Estamos frente a un texto del cual emana la riqueza interna poco común y sorprendente. En cada verso salta el temblor de un alma transida por el dolor, que ama más allá de la muerte y de la vida y como ella misma afirma, su voz nunca quedará aparcada. No se desprende de lo cierto, de lo verdadero que la engalana, que la conduce y la lleva a transitar las constelaciones en una copulación cósmica y eterna lejos del barro. Allí queda, por fin, estacionaria en la estrella que le fue asignada, y habita en ella libre de ropajes y de máscaras.

Un manantial de calma donde habita la simiente de ese amor

En este libro, Isabel Díez Serrano transgrede los espacios en las sensaciones que ceden las energías de los seres vivientes, de las aves y el vuelo que se detiene sobre las manos del ser amado y se asoma a ese recinto íntimo y sagrado de su pecho para entonar la más delicada melodía. Un dulce bálsamo alivia su dolor y alienta la esperanza de que un día terminen las ausencias y puedan desplegar sus alas a los espacios siderales llevando con ella su verso, El alma lavada con las aguas bautismales contemplará desde fuera sus propios jardines y los aromas que emanan de ellos.

La autora define su ser como un manantial de calma donde habita la simiente de ese amor, en cada estación que golpea los cristales de sus ventanas, en cada estado de ánimo, en la alegría y en el dolor; pero que trae consigo la buena miel.

Su voz es apremiante en el poema “Mi casa siempre es luz, es esa fuente, donde las imágenes definen la grandeza de una creadora que saca a relucir en sus textos la maestría de un ingenio poético. La casa, refugio material y espiritual como un símbolo de la fuente interna, donde habitan y se desbordan sus emociones y desconciertos e inundan el jardín de su alma, nutre la fe que le permite recrearse en su lirismo y la arropa en su propio centro. La fuente que nunca se seca es testigo del dolor y la alegría, de la presencia de los días y las noches, de los amaneceres todos.

Confiesa a los astros su tristeza, a ese racimo de estrellas que acampa ante sus ojos, y es testigo de los colores y la magia del silencio que tiñen el espíritu y la acompañan en las noches más negras, más frías. Es el éxtasis del amor, el milagro de la presencia divina que lo colorea y lo sostiene.

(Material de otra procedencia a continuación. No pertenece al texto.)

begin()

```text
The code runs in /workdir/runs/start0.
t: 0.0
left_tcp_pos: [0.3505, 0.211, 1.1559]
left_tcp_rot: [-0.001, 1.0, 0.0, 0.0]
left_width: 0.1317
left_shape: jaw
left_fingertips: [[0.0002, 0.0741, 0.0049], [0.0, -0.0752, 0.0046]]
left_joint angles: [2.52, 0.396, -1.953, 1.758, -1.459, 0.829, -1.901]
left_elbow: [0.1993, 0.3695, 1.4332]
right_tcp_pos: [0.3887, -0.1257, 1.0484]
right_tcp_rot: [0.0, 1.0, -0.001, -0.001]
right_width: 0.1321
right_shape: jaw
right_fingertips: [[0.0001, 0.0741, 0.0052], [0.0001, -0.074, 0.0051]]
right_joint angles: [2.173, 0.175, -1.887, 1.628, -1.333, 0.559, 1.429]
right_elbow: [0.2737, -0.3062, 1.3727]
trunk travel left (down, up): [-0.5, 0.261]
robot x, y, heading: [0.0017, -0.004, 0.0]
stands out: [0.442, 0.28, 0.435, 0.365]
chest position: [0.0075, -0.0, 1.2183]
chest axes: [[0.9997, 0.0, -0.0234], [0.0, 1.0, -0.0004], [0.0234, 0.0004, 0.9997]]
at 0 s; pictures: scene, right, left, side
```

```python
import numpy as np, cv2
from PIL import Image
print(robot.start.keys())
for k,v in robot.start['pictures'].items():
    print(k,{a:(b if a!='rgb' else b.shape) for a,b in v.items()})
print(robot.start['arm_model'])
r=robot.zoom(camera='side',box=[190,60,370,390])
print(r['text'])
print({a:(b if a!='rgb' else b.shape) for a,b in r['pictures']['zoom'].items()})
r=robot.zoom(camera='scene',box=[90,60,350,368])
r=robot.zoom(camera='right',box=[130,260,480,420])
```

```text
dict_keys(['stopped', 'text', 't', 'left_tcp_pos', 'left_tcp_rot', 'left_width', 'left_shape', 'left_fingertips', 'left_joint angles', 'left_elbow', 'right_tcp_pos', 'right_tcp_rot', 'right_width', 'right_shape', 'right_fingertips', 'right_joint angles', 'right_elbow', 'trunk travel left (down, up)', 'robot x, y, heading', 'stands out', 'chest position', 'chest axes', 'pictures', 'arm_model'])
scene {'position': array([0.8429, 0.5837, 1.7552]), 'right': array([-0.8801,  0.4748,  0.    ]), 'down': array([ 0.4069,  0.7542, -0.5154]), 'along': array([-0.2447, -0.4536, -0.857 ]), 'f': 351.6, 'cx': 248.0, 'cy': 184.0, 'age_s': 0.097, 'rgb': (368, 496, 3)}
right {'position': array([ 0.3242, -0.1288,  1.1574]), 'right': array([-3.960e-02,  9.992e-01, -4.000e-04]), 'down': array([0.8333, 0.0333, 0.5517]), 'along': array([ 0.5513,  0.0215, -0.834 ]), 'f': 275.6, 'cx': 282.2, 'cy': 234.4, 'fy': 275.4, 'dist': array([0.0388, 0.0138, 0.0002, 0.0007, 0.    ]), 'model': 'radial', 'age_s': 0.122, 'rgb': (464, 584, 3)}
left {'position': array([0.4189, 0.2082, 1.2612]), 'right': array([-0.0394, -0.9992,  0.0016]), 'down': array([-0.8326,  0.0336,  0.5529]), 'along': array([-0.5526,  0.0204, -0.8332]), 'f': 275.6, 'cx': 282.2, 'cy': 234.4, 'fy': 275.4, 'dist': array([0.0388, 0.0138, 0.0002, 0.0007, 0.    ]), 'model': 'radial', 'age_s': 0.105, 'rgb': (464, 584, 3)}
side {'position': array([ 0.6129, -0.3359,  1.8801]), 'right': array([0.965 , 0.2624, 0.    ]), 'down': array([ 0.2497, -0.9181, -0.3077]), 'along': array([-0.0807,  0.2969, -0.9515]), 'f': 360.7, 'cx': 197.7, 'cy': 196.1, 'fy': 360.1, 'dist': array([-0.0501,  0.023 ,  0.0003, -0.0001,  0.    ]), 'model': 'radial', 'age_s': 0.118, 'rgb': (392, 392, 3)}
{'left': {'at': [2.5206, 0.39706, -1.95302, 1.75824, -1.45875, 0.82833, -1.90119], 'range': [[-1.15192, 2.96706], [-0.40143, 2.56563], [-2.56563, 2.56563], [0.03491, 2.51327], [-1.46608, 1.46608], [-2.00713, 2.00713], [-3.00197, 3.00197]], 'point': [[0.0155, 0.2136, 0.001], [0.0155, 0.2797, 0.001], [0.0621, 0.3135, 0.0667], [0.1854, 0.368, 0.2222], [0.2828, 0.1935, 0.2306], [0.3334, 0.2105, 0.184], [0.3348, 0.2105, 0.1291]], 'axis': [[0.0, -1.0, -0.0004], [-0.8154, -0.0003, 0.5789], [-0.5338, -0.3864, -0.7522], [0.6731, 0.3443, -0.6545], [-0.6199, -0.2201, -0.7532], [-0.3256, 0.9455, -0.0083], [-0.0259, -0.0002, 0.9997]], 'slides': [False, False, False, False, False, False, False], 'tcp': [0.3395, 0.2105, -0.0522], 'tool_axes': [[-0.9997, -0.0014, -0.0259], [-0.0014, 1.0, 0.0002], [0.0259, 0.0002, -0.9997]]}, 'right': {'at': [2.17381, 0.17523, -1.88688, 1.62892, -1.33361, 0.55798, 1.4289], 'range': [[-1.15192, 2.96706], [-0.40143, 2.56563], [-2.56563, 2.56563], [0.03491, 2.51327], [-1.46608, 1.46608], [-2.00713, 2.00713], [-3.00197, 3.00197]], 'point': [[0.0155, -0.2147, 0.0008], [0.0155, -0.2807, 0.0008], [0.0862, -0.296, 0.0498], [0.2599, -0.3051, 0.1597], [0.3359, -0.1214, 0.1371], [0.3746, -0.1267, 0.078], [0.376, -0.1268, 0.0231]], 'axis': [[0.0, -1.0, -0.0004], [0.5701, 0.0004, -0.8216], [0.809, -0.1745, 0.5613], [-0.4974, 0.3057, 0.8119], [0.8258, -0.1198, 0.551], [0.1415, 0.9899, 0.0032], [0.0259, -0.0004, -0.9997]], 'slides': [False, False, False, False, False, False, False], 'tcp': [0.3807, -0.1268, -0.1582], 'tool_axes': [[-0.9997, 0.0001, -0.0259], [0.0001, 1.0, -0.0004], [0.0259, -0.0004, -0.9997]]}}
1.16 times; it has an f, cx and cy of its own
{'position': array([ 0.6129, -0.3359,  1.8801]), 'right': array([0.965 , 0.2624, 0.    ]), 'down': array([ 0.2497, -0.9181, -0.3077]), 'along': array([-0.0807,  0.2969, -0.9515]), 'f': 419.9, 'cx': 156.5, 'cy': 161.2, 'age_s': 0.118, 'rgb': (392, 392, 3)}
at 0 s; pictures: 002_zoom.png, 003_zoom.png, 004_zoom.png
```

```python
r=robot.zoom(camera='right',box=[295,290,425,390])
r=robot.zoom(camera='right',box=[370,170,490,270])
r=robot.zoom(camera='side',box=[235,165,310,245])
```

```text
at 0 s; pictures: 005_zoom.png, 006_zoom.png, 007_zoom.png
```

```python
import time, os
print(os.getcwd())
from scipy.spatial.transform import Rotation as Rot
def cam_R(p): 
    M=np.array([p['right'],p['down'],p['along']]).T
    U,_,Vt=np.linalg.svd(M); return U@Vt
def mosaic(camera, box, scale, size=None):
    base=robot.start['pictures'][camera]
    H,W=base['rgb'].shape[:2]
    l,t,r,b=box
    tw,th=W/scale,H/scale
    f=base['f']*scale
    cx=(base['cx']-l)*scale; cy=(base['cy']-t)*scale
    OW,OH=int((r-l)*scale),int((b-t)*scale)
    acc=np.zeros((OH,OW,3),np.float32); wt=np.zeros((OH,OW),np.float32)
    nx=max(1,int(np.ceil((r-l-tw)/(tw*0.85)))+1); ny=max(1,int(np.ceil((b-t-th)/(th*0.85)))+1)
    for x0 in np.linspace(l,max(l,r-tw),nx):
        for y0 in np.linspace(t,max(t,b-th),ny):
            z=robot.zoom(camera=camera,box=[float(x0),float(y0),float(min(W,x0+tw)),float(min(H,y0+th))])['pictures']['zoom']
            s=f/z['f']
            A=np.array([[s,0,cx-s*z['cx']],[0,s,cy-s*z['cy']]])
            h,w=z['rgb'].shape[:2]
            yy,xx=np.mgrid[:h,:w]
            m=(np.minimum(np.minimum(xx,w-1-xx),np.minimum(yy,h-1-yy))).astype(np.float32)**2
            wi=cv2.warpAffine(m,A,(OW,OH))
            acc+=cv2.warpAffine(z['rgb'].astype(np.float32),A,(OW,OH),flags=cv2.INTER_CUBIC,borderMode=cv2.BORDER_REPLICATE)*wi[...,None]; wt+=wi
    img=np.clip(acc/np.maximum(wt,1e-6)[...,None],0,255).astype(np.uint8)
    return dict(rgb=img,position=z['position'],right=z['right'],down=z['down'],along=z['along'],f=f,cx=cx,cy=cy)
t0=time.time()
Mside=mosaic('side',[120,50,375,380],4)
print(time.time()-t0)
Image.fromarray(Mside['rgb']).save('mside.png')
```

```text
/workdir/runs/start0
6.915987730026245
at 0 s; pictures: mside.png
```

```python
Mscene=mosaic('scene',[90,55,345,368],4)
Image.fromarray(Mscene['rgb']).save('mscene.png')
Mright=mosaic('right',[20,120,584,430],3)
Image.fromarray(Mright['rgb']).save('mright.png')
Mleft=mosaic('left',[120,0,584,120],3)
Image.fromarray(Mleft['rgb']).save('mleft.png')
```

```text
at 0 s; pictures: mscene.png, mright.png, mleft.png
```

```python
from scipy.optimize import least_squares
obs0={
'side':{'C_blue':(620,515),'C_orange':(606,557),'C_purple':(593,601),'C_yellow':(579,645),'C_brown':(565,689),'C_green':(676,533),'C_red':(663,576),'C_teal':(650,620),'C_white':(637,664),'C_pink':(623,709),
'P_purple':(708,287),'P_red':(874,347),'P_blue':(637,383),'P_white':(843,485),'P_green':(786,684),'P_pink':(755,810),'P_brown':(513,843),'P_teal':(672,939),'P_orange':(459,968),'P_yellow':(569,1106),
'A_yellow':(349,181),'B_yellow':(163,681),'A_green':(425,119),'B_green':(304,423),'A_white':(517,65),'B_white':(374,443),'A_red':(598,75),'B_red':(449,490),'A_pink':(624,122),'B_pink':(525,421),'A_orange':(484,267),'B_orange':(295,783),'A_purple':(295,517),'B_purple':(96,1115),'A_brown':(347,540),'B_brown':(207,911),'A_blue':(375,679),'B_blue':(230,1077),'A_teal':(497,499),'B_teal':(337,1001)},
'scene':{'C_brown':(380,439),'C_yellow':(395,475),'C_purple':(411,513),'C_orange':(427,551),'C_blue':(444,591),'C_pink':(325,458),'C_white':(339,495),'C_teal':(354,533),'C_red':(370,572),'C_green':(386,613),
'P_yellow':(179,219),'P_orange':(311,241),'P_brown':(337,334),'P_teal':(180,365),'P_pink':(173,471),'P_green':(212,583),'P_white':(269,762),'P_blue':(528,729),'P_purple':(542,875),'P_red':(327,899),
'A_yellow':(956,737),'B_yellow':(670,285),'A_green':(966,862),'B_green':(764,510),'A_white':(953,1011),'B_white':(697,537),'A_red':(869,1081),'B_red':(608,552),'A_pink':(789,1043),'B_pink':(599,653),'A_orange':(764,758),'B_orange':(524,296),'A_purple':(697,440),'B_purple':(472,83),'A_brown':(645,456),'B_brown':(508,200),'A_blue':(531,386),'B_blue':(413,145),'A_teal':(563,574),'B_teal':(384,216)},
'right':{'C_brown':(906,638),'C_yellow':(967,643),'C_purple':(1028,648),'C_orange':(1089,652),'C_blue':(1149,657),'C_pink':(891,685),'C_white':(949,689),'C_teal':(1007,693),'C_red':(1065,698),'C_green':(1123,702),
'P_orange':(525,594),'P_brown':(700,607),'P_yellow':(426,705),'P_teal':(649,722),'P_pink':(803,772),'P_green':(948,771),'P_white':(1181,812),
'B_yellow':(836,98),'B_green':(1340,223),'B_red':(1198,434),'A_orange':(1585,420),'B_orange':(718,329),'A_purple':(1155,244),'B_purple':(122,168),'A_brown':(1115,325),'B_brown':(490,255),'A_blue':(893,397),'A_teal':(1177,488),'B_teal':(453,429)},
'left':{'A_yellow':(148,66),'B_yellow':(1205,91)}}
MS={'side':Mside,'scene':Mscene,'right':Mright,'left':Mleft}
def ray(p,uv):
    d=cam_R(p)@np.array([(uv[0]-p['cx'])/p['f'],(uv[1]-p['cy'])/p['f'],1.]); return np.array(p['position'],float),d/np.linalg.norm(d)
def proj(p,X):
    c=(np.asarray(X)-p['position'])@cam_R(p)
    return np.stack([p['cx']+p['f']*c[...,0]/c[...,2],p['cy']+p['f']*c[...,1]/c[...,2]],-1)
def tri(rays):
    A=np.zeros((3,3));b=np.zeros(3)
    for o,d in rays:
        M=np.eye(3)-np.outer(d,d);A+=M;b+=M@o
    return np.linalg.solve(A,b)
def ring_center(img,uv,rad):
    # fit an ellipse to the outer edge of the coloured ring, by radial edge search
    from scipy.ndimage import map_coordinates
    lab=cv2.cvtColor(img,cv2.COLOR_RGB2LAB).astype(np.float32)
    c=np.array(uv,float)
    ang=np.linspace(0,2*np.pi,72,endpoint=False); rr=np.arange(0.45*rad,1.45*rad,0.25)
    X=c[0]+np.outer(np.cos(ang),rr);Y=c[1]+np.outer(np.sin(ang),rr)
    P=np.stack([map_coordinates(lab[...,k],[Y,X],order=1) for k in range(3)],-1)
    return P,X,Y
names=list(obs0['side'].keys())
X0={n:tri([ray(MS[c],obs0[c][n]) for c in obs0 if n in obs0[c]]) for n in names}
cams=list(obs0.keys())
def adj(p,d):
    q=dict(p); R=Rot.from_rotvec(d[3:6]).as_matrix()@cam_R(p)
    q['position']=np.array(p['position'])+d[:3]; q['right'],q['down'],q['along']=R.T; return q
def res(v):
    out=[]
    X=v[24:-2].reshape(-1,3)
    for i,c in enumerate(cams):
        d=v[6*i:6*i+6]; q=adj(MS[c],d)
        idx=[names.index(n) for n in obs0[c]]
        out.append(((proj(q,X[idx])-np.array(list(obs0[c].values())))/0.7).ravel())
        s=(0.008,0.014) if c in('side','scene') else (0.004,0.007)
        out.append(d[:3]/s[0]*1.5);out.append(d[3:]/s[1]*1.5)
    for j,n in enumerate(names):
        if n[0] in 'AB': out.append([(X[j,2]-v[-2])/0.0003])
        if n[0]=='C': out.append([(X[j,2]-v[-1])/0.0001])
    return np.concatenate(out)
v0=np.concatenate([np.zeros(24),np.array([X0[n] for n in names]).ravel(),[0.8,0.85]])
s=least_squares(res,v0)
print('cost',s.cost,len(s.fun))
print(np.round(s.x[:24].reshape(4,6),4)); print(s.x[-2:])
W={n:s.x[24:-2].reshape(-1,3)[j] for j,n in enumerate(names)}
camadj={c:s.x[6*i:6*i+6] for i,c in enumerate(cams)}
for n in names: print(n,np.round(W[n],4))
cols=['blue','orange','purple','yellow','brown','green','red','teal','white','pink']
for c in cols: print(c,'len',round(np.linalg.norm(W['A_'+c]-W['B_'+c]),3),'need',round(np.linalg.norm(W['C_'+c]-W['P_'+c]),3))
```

Las emociones están latentes en el temblor de sus manantiales, de su “última playa de olivina” y corales, de sílfides y ondinas donde sumerge su sentir. Al amor puro la muerte no ha podido borrarlo. En sus valles aún florecen los lirios y las rosas blancas”, y es fiel a su aroma, a su presencia intangible, a las retinas que quedaron presas en sus retinas, en la pura absolución de sus caídas, en la eterna e indisoluble comunión de las almas.

Prólogo de la poeta Vivian Dulce Vila Morera al libro Temblor de manantiales (Ed, Deslinde, 2022), de Isabel Díez Serrano.